Quantificazione della lisciviazione dei metalli nella cromatografia di affinità metallica immobilizzata

Published: January 17, 2020
doi:
10.3791/60690
, , ,
1Department of Chemistry and Biochemistry,James Madison University, 2Biophysics Graduate Program,Ohio State University

Summary

Vi presentiamo un saggio per una facile quantificazione dei metalli introdotti nei campioni preparati utilizzando la cromatografia dell’affinità dei metalli immobilizzati. Il metodo utilizza il blu idxynaphthol come indicatore di metallo colorimetrico e uno spettrofotometro UV-Vis come rivelatore.

Abstract

La contaminazione di enzimi con metalli lisciviati da colonne di affinità dei metalli immobilizzati (IMAC) rappresenta una grande preoccupazione per gli enziologi, poiché molte delle cazioni di-e trivalenti comuni utilizzate nelle resine IMAC hanno un effetto inibitorio sugli enzimi.

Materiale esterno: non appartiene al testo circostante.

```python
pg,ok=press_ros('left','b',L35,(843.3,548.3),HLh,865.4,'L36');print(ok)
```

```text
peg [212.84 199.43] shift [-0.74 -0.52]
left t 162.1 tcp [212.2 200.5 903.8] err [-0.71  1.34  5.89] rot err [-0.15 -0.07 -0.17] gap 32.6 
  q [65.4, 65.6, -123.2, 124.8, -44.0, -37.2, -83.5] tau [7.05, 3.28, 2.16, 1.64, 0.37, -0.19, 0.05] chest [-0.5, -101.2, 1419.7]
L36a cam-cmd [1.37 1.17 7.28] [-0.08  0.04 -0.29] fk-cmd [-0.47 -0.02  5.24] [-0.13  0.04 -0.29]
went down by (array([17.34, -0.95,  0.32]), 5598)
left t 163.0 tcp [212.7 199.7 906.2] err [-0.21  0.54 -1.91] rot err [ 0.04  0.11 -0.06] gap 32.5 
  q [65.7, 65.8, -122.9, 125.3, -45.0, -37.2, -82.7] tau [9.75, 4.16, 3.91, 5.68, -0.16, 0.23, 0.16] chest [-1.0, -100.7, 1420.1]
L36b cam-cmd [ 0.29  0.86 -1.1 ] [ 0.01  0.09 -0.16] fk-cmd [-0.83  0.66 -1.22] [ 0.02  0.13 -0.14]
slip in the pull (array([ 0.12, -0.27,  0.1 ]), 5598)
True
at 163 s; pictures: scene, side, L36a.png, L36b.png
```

Tuttavia, l’entità della lisciviazione dei metalli e l’impatto di vari reagenti di eluizione e riduzione sono scarsamente compresi in gran parte a causa dell’assenza di protocolli di quantificazione dei metalli di transizione semplici e pratici che utilizzano apparecchiature tipicamente disponibili in laboratori di biochimica. Per risolvere questo problema, abbiamo sviluppato un protocollo per quantificare rapidamente la quantità di contaminazione da metalli nei campioni preparati utilizzando iMAC come fase di purificazione. Il metodo utilizza il blu idxynaphthol (HNB) come indicatore colorimetrico per il contenuto di metalli in una soluzione campione e la spettroscopia UV-Vis come mezzo per quantificare la quantità di metallo presente, nella gamma nanomolar, in base alla modifica dello spettro HNB a 647 nm. Mentre il contenuto di metalli in una soluzione è stato storicamente determinato utilizzando la spettroscopia atomica di assorbimento o tecniche plasmatiche accoppiate induttivamente, questi metodi richiedono attrezzature specializzate e formazione al di fuori dell’ambito di un tipico laboratorio di biochimica. Il metodo qui proposto fornisce un modo semplice e veloce per i biochimici di determinare il contenuto di metalli dei campioni utilizzando attrezzature e conoscenze esistenti senza sacrificare la precisione.

Introduction

Fin dalla sua nascita da Porath e collaboratori1, la cromatografia di affinità del metallo immobilizzato (IMAC) è diventata un metodo di scelta per separare rapidamente le proteine in base alla loro capacità di legarsi con gli ioni metallici di transizione come n2, Ni2, Cu2e Co2 . Questo è più comunemente fatto tramite tag poli-istidina ingegnerizzati ed è ora una delle tecniche di purificazione cromatografica più comuni per l’isolamento delle proteine ricombinanti2. L’IMAC ha anche trovato applicazioni che vanno oltre la purificazione ricombinante delle proteine come un modo per isolare quinolones, tetracicline, aminoglitrali, macrolidi e latcombe z per l’analisi dei campioni alimentari3 e come passo nell’identificazione dei marcatori proteici del siero del sangue per il fegato e i tumori del pancreasco4,5. Non sorprende, IMAC è diventato anche un metodo di scelta per l’isolamento di un certo numero di enzimi bioenergetici nativi6,7,8,9,10. Tuttavia, la riuscita dell’implementazione di questi metodi di purificazione per studi sulle proteine bioenergetiche enzimaticamente attive dipende dalla presenza di livelli trascurabili di cazioni metalliche lisciviate dalla matrice della colonna all’eluato. Le cazioni di metalli divalenti comunemente utilizzate nell’IMAC hanno conosciuto significato biologico patologico, anche a basse concentrazioni11,12. L’effetto fisiologico di questi metalli è più pronunciato nei sistemi bioenergetici, dove possono rivelarsi letali come inibitori della respirazione cellulare o fotosintesi13,14,15. Problemi simili sono inevitabili per la maggior parte delle classi proteiche in cui i metalli contaminanti residui possono interferire con le funzioni biologiche di una proteina o la caratterizzazione con tecniche biochimiche e biofisiche.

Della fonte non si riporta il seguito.